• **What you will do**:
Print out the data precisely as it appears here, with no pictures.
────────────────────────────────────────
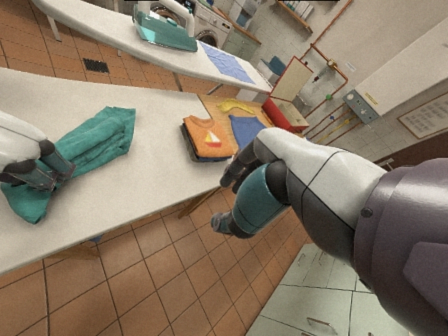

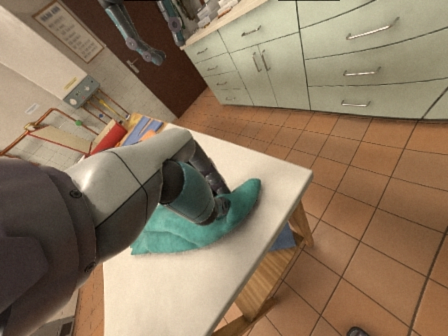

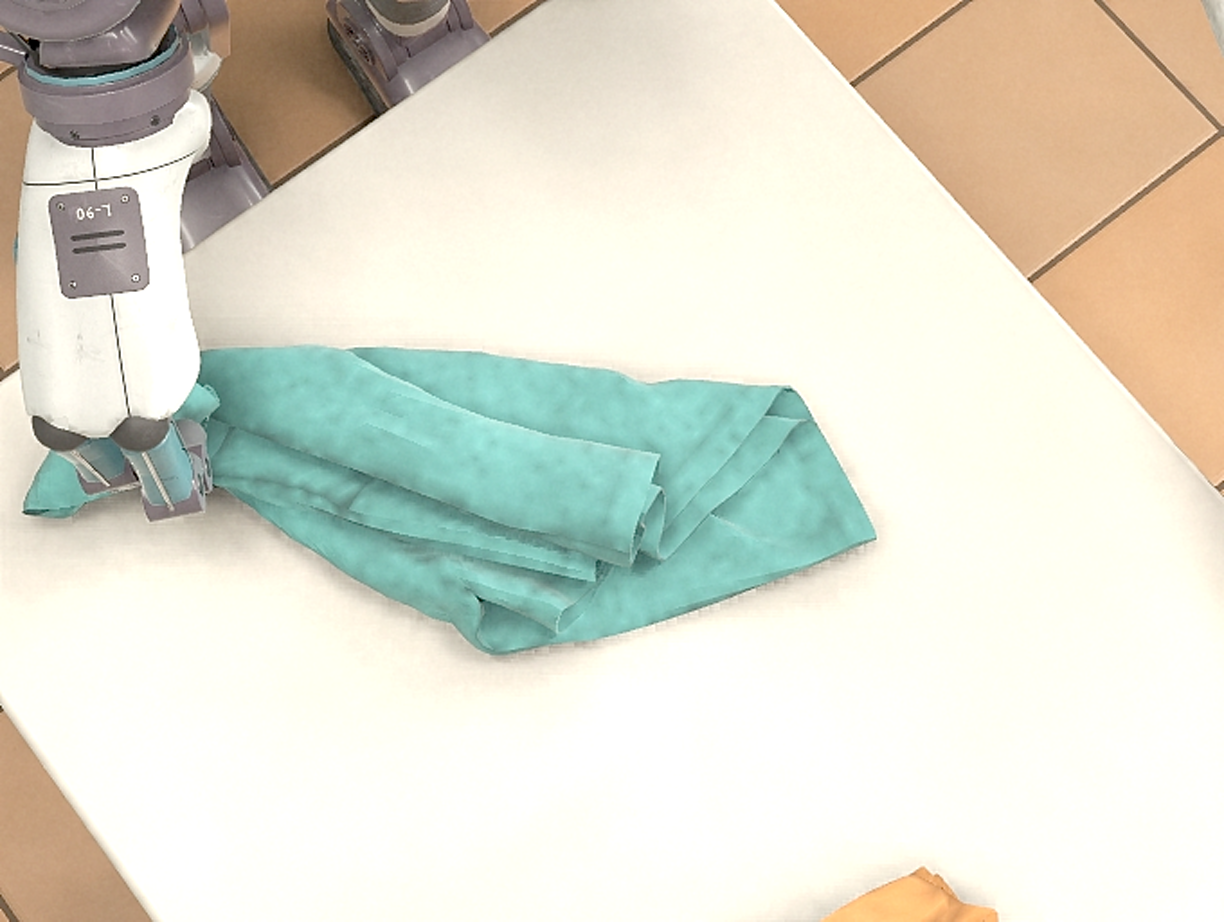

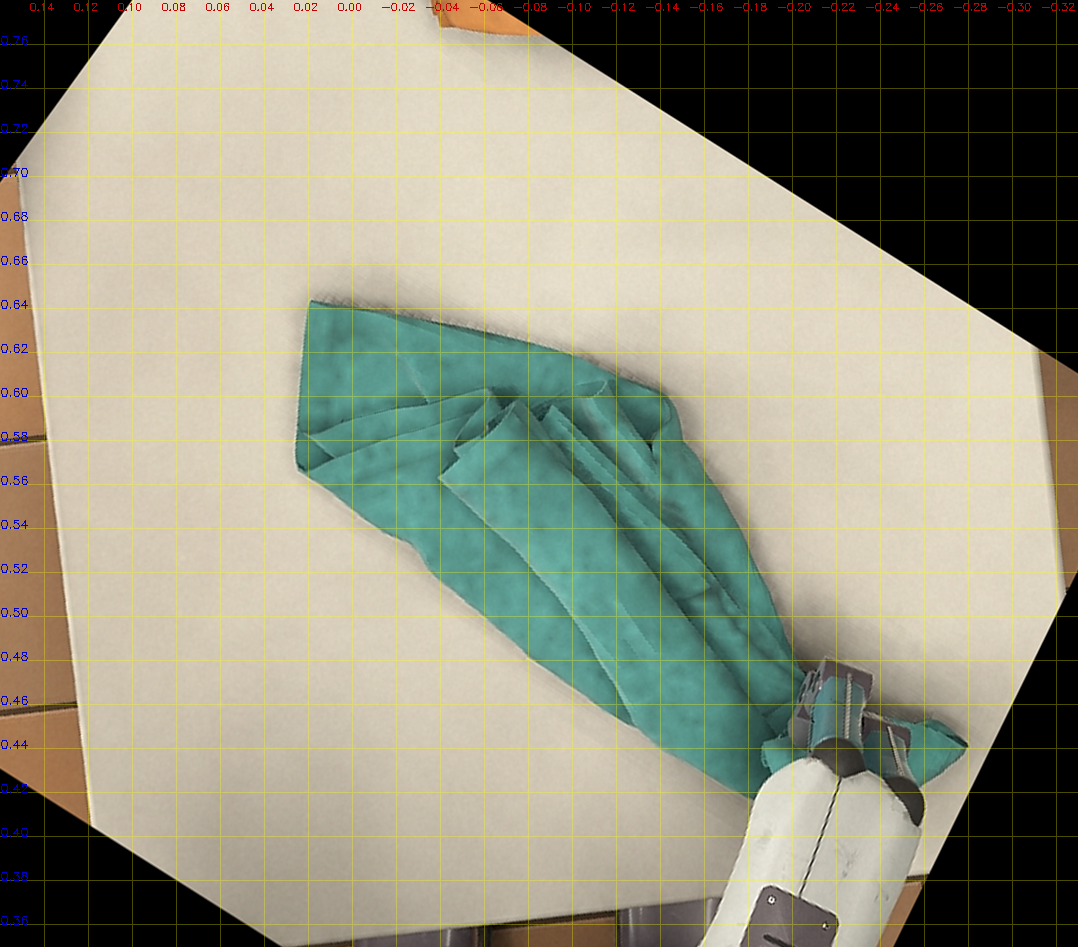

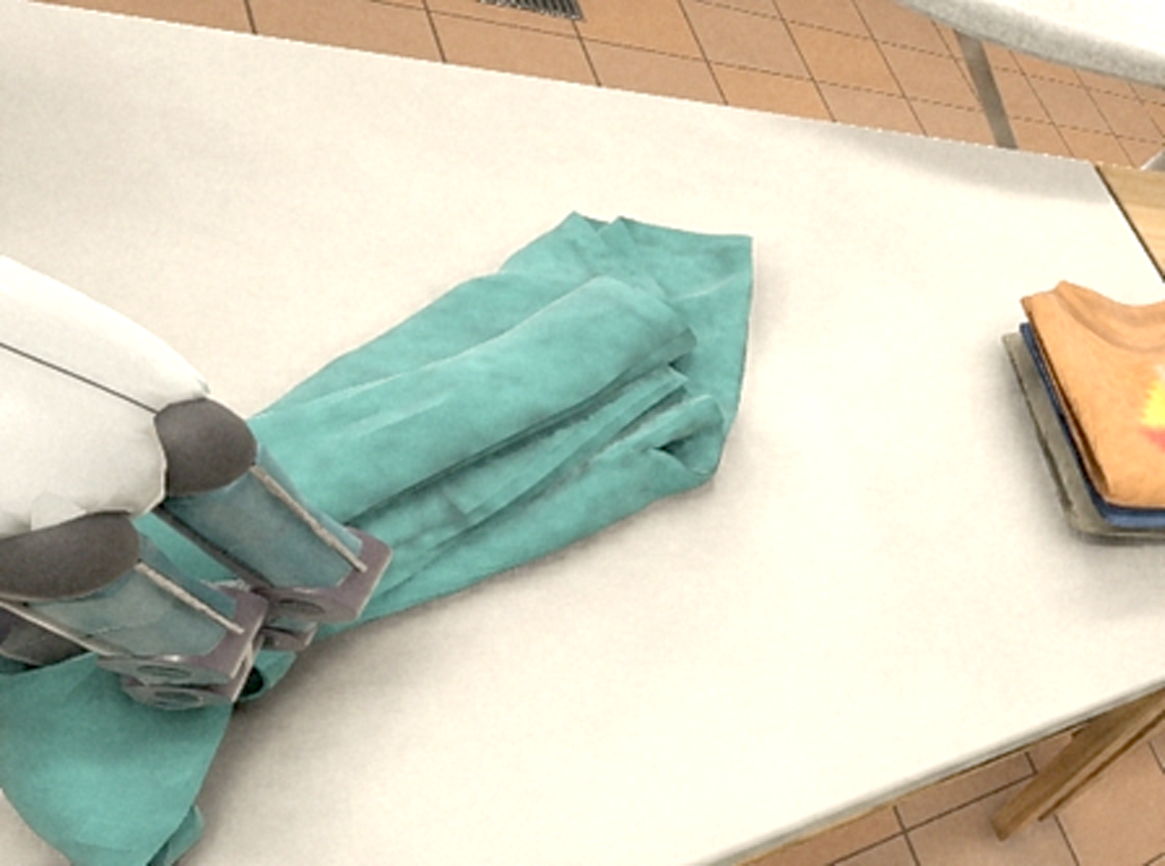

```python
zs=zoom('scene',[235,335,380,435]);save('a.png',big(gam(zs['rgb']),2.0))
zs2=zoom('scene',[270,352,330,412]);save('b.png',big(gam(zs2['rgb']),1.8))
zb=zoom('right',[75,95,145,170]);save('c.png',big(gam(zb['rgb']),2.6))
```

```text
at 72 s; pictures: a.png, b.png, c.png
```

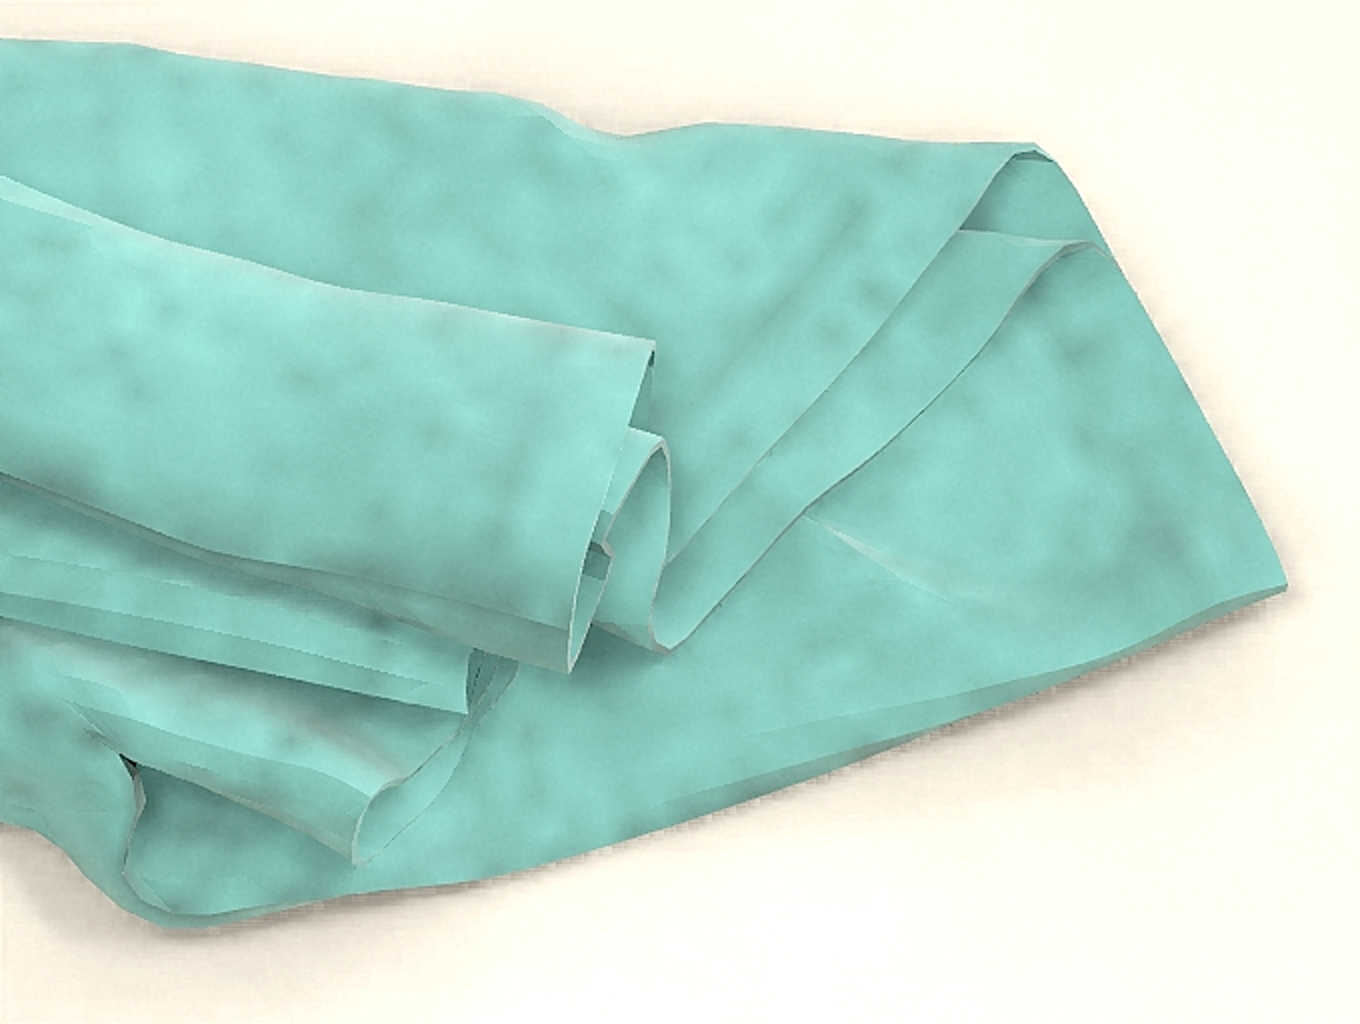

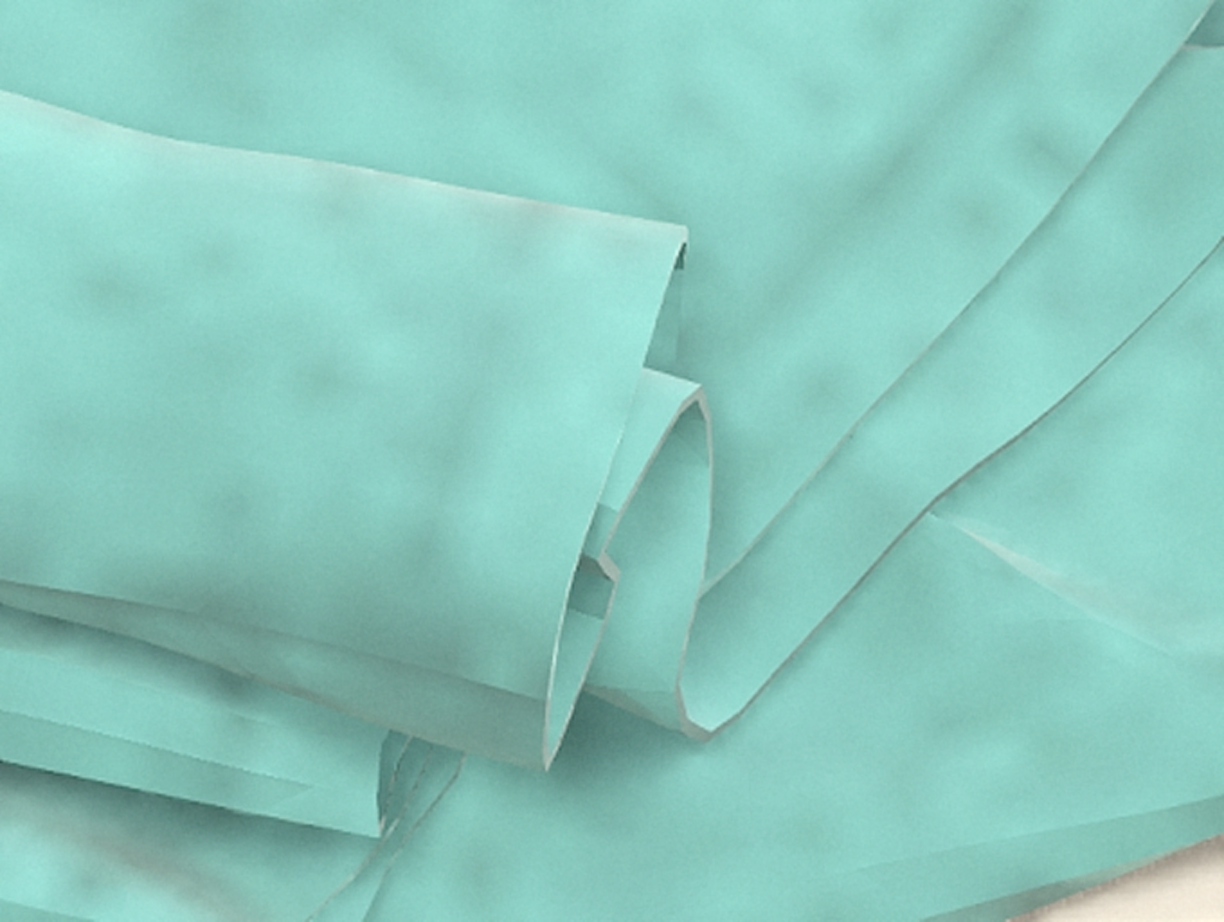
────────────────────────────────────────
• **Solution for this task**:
```python
zs=zoom('scene',[235,335,380,435]);save('a.png',big(gam(zs['rgb']),2.0))
zs2=zoom('scene',[270,352,330,412]);save('b.png',big(gam(zs2['rgb']),1.8))
zb=zoom('right',[75,95,145,170]);save('c.png',big(gam(zb['rgb']),2.6))
```

```text
at 72 s; pictures: a.png, b.png, c.png
```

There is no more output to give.